There were plenty of reasons Kuznetsov might not be answering his phone. But only two of them concerned him. Someone had captured the bastard, or, hell, the arms dealer had double-crossed him.

Had Hurley’s men captured the Russian? His spy in the admiral’s office claimed they hadn’t located Kuznetsov, but someone else could have. Still, there could be a simpler reason behind the lack of return phone calls.

Kuznetsov was ignoring him.

The very traits for which Clark had hired the Russian—shrewdness, cunning, and ruthlessness were a concern now. What if the bastard had double-crossed him? Kuznetsov could set up a sale on the nanobots without Clark’s permission or knowledge. He could cut Clark out of the deal entirely.

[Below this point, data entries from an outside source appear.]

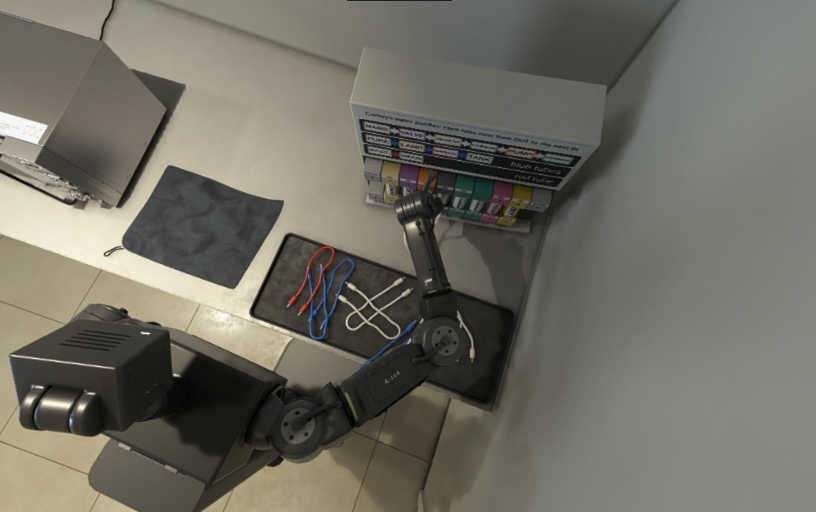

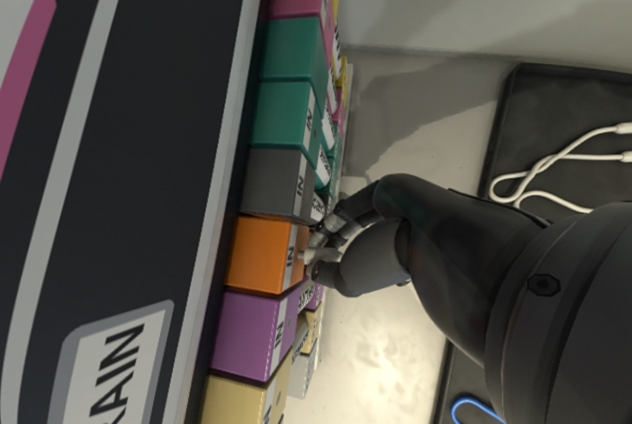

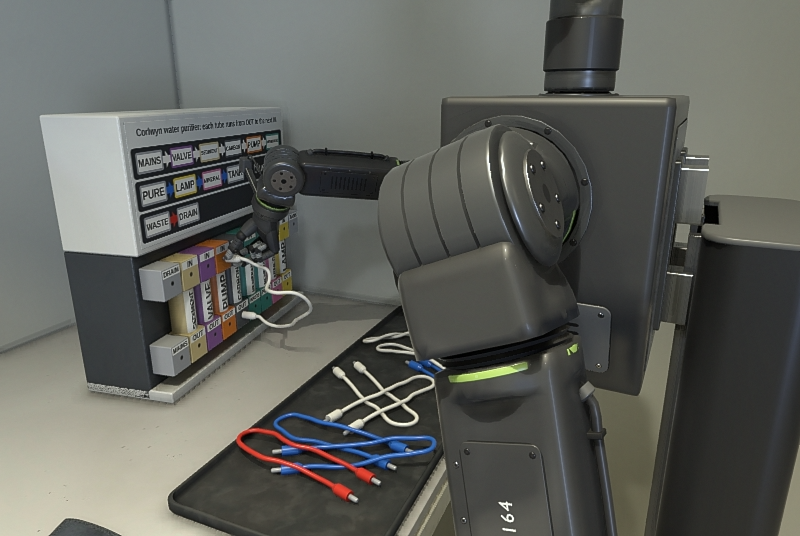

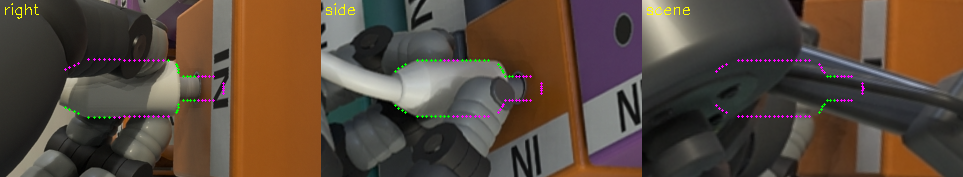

He’d sent the Russian five vials of NNB26 with strict instructions to use all five vials in the well at Karaveht. Kuznetsov could have ignored that order and held a vial or two back. Clark had known this was a possibility, but it hadn’t mattered. Not back then.

Upon activation of the kill switch, the bots in the extra vials would become inert. They wouldn’t activate again without additional programming. Kuznetsov knew this. The Russian’s customers were every bit as ruthless and deadly as the arms dealer himself. Selling any of them an inert weapon was a death sentence. Kuznetsov wouldn’t be that stupid…would he?

But if the Russian was that stupid, if he’d sold a vial or two of NNB26, and if those bots reactivated, well, then humanity was in trouble. The NNB26 prototype had been created to replicate themselves. With no kill switch, they’d just keep creating more and more of themselves. The more people they infected, the more building materials they’d have available. They’d just keep replicating themselves, infecting as they went, until they blanketed the entire world and killed every person on earth.